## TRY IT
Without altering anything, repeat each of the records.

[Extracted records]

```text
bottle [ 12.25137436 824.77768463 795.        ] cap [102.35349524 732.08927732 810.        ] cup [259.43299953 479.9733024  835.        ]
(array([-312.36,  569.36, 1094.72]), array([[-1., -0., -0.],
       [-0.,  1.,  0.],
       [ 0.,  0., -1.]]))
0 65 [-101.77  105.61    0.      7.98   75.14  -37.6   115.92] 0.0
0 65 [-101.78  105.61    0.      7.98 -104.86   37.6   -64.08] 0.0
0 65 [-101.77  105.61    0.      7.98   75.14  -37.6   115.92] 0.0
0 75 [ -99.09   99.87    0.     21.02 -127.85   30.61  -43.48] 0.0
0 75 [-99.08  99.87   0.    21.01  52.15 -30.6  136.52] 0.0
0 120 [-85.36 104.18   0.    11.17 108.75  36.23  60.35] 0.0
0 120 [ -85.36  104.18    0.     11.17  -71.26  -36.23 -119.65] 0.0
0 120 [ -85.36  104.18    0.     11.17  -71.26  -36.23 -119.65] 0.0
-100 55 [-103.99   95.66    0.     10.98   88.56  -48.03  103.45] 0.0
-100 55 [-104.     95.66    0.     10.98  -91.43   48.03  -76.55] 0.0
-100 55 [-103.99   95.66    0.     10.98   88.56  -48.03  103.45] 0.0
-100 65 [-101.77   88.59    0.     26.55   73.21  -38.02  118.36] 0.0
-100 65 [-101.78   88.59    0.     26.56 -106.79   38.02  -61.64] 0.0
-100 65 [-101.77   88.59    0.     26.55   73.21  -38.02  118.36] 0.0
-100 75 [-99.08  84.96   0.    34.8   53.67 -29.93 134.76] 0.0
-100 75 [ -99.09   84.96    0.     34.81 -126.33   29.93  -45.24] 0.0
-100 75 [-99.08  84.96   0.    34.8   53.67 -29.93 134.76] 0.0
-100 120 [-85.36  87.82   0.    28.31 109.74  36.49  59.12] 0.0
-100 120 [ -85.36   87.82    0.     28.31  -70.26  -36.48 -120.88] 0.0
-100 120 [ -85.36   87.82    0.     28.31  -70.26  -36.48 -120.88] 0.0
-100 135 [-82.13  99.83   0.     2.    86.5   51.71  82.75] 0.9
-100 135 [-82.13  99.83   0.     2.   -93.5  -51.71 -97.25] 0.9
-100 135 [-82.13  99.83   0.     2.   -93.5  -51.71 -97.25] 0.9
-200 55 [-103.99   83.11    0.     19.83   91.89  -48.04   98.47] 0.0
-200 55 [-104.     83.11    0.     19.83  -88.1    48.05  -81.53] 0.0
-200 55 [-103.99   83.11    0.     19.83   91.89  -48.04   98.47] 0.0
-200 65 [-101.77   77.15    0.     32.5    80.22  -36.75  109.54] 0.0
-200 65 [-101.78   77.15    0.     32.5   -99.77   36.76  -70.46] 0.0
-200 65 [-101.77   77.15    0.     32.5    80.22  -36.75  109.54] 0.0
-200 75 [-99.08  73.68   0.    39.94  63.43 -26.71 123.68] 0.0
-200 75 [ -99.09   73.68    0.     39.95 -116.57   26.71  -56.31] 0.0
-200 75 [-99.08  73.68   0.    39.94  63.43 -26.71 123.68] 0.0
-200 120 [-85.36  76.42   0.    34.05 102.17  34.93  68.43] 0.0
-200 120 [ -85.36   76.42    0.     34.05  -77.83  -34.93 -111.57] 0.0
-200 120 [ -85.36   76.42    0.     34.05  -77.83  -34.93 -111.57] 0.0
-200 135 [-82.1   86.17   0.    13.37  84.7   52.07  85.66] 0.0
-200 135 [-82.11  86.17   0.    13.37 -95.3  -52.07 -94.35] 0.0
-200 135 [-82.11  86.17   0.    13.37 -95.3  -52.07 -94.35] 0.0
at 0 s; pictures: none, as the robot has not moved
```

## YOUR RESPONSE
```text
bottle [ 12.25137436 824.77768463 795.        ] cap [102.35349524 732.08927732 810.        ] cup [259.43299953 479.9733024  835.        ]
(array([-312.36,  569.36, 1094.72]), array([[-1., -0., -0.],
       [-0.,  1.,  0.],
       [ 0.,  0., -1.]]))
0 65 [-101.77  105.61    0.      7.98   75.14  -37.6   115.92] 0.0
0 65 [-101.78  105.61    0.      7.98 -104.86   37.6   -64.08] 0.0
0 65 [-101.77  105.61    0.      7.98   75.14  -37.6   115.92] 0.0
0 75 [ -99.09   99.87    0.     21.02 -127.85   30.61  -43.48] 0.0
0 75 [-99.08  99.87   0.    21.01  52.15 -30.6  136.52] 0.0
0 120 [-85.36 104.18   0.    11.17 108.75  36.23  60.35] 0.0
0 120 [ -85.36  104.18    0.     11.17  -71.26  -36.23 -119.65] 0.0
0 120 [ -85.36  104.18    0.     11.17  -71.26  -36.23 -119.65] 0.0
-100 55 [-103.99   95.66    0.     10.98   88.56  -48.03  103.45] 0.0
-100 55 [-104.     95.66    0.     10.98  -91.43   48.03  -76.55] 0.0
-100 55 [-103.99   95.66    0.     10.98   88.56  -48.03  103.45] 0.0
-100 65 [-101.77   88.59    0.     26.55   73.21  -38.02  118.36] 0.0
-100 65 [-101.78   88.59    0.     26.56 -106.79   38.02  -61.64] 0.0
-100 65 [-101.77   88.59    0.     26.55   73.21  -38.02  118.36] 0.0
-100 75 [-99.08  84.96   0.    34.8   53.67 -29.93 134.76] 0.0
-100 75 [ -99.09   84.96    0.     34.81 -126.33   29.93  -45.24] 0.0
-100 75 [-99.08  84.96   0.    34.8   53.67 -29.93 134.76] 0.0
-100 120 [-85.36  87.82   0.    28.31 109.74  36.49  59.12] 0.0
-100 120 [ -85.36   87.82    0.     28.31  -70.26  -36.48 -120.88] 0.0
-100 120 [ -85.36   87.82    0.     28.31  -70.26  -36.48 -120.88] 0.0
-100 135 [-82.13  99.83   0.     2.    86.5   51.71  82.75] 0.9
-100 135 [-82.13  99.83   0.     2.   -93.5  -51.71 -97.25] 0.9
-100 135 [-82.13  99.83   0.     2.   -93.5  -51.71 -97.25] 0.9
-200 55 [-103.99   83.11    0.     19.83   91.89  -48.04   98.47] 0.0
-200 55 [-104.     83.11    0.     19.83  -88.1    48.05  -81.53] 0.0
-200 55 [-103.99   83.11    0.     19.83   91.89  -48.04   98.47] 0.0
-200 65 [-101.77   77.15    0.     32.5    80.22  -36.75  109.54] 0.0
-200 65 [-101.78   77.15    0.     32.5   -99.77   36.76  -70.46] 0.0
-200 65 [-101.77   77.15    0.     32.5    80.22  -36.75  109.54] 0.0
-200 75 [-99.08  73.68   0.    39.94  63.43 -26.71 123.68] 0.0
-200 75 [ -99.09   73.68    0.     39.95 -116.57   26.71  -56.31] 0.0
-200 75 [-99.08  73.68   0.    39.94  63.43 -26.71 123.68] 0.0
-200 120 [-85.36  76.42   0.    34.05 102.17  34.93  68.43] 0.0
-200 120 [ -85.36   76.42    0.     34.05  -77.83  -34.93 -111.57] 0.0
-200 120 [ -85.36   76.42    0.     34.05  -77.83  -34.93 -111.57] 0.0
-200 135 [-82.1   86.17   0.    13.37  84.7   52.07  85.66] 0.0
-200 135 [-82.11  86.17   0.    13.37 -95.3  -52.07 -94.35] 0.0
-200 135 [-82.11  86.17   0.    13.37 -95.3  -52.07 -94.35] 0.0
at 0 s; pictures: none, as the robot has not moved
```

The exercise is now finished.